Crystal clear and jargon-free, Life Without
Genes is packed with vivid and surreal examples drawn
from the world around us. Could a pufferfish behave like
a fly? Might giraffes grow taller than skyscrapers? How
are crocodiles able to stay underwater for more than an
hour? Is it possible to turn a stickleback into a daffodil,
or a tiger into a porcupine? Did the very first creatures
lack genes altogether? Woolfson asks us to imagine a hypermarket
stocked with every possible type of toy in the universe,
to see DNA as an infinitely flexible Lego and then he takes
us on swirling Peter Pan-like trips through the past, present
and future of our own genes and shows us the full scope
(and perils) of genetic engineering.
A uniquely accessible work of science, with
shades of Huxley, Lewis Carroll and Darwin, Life Without
Genes presents a truly startling vision of a future
where the consequences of our current genetic experiments
turn out to be both stranger and more foreign than we ever
imagined. It shows us a world dominated by artificially
constructed biological machines, and suggests that the very
genetic codes, DNA and protein building block materials
of contemporary living things, might themselves one day
be supplanted by more alternative designs and technologies.

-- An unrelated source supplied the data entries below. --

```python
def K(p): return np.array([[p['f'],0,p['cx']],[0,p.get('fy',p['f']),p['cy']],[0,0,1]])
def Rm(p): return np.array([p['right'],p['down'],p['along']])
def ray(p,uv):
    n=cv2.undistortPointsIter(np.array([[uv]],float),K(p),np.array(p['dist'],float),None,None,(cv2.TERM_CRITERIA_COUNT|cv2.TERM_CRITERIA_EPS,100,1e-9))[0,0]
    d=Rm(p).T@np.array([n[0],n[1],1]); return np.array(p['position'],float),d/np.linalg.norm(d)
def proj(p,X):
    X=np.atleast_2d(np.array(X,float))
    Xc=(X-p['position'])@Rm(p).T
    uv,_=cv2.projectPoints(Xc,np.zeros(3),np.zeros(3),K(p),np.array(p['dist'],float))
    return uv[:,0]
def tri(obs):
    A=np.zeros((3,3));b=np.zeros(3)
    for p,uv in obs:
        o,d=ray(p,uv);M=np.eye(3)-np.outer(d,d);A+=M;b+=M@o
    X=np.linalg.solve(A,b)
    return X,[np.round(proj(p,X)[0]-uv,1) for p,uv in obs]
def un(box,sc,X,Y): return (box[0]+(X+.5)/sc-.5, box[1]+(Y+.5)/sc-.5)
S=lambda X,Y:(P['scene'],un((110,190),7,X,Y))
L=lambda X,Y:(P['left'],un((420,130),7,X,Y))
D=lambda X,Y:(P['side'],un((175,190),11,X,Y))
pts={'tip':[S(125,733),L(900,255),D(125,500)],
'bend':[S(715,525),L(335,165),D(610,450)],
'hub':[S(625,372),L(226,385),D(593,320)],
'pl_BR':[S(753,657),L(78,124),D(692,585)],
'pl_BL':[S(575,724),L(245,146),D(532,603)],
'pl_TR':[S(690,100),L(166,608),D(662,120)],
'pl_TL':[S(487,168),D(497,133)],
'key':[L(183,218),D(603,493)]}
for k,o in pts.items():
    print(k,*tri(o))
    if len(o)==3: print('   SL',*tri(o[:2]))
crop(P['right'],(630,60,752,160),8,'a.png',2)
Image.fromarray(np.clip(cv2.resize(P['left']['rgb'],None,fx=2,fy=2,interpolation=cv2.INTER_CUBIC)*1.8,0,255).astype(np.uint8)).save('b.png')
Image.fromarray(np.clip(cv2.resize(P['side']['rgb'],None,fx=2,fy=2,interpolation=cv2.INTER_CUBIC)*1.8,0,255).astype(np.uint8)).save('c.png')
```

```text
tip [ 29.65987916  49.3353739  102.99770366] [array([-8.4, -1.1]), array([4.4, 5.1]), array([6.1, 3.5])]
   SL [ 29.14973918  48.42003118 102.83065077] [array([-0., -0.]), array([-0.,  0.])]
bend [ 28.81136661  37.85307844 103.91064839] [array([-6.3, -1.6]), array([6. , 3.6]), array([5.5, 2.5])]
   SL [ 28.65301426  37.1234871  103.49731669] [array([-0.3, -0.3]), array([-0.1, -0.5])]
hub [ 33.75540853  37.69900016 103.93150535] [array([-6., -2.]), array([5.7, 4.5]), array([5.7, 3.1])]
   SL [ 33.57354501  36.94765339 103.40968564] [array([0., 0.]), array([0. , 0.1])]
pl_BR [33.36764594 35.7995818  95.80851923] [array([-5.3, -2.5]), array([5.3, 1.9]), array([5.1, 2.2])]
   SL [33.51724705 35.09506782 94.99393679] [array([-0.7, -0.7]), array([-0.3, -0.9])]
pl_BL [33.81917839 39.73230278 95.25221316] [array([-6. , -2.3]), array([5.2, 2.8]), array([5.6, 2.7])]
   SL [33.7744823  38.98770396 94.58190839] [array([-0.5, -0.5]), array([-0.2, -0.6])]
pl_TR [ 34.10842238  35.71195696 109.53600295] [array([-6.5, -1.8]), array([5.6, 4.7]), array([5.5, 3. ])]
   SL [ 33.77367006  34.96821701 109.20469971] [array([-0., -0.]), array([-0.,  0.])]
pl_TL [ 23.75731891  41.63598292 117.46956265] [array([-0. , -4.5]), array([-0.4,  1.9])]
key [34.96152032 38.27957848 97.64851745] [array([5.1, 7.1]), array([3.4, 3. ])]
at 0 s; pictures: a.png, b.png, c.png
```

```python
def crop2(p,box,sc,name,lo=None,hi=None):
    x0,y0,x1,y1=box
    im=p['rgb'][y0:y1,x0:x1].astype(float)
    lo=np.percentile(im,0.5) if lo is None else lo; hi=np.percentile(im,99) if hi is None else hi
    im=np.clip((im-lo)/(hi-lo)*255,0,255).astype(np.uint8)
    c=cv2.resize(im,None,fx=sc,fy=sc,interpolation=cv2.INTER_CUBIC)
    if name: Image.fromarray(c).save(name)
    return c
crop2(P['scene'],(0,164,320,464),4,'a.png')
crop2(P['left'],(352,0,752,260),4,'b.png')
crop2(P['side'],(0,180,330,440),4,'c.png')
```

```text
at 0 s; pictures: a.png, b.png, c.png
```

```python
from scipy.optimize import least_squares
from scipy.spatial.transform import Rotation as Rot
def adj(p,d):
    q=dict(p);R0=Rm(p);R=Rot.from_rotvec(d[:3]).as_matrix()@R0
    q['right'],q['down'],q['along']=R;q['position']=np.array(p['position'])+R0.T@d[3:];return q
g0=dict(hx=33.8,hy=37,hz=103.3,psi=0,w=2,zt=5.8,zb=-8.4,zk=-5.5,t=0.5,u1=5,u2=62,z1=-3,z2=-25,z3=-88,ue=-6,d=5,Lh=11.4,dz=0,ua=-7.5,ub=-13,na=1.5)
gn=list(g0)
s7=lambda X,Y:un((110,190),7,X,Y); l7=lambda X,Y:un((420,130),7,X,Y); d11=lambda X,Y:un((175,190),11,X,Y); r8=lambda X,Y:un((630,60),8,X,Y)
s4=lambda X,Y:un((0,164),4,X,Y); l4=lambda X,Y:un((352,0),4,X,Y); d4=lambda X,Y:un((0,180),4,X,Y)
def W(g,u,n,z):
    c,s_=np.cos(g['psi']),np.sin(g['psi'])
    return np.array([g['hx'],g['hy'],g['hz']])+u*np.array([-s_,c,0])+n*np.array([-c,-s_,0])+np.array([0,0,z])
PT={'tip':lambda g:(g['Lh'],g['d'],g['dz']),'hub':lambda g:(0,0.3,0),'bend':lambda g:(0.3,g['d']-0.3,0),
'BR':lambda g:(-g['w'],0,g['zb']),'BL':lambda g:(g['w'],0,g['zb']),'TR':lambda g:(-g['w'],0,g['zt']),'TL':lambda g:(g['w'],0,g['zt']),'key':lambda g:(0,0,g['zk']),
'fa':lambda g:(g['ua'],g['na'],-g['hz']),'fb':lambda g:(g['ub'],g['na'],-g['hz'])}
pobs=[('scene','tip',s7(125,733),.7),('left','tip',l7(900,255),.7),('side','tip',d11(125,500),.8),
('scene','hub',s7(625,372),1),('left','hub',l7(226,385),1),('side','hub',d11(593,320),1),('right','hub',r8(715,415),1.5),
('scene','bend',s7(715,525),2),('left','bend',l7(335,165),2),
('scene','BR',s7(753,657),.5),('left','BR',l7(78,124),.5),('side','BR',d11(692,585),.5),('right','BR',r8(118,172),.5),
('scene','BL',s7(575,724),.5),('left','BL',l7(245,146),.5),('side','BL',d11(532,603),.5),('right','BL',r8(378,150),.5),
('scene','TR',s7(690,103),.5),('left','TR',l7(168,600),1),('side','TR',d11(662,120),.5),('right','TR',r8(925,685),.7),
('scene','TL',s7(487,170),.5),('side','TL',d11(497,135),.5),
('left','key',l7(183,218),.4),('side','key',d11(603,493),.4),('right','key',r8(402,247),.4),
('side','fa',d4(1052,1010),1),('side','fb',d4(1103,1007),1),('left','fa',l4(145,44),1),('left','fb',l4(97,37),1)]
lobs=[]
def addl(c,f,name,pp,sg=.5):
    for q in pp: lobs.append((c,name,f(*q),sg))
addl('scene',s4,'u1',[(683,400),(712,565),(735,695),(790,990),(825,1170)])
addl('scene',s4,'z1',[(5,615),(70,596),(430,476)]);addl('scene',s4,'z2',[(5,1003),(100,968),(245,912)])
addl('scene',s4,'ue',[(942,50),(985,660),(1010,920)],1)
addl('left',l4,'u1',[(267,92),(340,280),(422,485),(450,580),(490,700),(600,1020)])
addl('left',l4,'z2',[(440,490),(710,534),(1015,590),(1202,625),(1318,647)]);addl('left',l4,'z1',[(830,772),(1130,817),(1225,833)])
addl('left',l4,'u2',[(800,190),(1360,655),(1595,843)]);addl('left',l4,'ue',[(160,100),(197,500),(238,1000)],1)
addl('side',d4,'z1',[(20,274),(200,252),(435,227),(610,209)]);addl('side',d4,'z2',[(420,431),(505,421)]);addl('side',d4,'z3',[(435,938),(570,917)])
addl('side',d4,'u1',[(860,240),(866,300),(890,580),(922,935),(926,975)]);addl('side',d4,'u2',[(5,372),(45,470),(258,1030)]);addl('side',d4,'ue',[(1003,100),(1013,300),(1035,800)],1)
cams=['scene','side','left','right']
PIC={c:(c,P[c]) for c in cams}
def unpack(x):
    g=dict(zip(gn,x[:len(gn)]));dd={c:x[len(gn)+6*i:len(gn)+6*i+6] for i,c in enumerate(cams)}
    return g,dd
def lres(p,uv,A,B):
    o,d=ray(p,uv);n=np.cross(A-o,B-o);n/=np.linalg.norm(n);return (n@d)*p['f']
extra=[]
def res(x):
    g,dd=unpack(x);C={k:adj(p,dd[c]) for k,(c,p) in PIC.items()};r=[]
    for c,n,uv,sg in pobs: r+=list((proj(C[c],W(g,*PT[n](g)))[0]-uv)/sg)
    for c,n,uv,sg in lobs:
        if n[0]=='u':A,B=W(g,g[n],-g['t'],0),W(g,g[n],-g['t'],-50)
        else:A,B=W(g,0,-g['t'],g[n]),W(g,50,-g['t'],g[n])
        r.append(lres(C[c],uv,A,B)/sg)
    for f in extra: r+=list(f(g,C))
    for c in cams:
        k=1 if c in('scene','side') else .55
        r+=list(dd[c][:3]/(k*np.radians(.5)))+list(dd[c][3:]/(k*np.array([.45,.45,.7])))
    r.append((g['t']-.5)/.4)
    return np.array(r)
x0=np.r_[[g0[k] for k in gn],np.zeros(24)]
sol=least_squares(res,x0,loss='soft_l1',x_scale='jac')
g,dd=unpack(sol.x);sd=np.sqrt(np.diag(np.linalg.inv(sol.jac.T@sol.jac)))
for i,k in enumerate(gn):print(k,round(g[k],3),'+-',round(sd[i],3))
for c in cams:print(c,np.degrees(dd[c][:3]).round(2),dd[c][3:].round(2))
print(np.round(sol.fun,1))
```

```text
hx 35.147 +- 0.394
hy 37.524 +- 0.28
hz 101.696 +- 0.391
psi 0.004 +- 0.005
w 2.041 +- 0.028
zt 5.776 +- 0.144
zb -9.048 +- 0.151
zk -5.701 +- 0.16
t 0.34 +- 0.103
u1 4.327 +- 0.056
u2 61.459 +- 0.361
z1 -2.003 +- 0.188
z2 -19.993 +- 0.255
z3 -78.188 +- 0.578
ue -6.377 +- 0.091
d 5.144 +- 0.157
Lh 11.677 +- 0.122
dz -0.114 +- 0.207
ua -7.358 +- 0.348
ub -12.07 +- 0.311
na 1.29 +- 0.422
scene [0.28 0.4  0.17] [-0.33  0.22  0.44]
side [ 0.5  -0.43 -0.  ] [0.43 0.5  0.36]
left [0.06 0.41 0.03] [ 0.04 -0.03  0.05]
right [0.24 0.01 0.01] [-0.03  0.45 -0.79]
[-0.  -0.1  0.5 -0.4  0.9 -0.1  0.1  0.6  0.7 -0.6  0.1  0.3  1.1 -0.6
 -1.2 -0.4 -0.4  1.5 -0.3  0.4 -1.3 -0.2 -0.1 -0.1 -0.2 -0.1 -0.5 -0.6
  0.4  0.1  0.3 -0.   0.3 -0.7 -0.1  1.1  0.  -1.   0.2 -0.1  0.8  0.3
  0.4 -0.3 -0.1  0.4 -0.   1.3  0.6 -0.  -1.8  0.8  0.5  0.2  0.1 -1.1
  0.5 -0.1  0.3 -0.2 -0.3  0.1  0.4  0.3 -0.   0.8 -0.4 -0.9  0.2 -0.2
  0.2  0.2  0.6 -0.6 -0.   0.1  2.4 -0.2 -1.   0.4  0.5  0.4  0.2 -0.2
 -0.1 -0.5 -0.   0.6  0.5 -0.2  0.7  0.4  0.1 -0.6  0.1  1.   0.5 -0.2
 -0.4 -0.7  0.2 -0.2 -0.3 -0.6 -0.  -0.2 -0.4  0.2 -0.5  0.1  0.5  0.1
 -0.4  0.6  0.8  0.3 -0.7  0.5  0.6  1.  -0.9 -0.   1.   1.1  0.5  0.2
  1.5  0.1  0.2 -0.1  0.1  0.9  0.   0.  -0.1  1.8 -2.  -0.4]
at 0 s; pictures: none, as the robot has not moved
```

Our conception of life, evolution -- and genetics -- will
never be the same again.
Adrian Woolfson was educated in London,
Cambridge and Oxford. He is a Wellcome Trust Clinical Research
Fellow in the Division of Protein and Nucleic Acid Chemistry
at the Medical Research Council Laboratory of Molecular
Biology in Cambridge and a Charles and Katherine Darwin
Research Fellow in Molecular Biology at Darwin College,
Cambridge.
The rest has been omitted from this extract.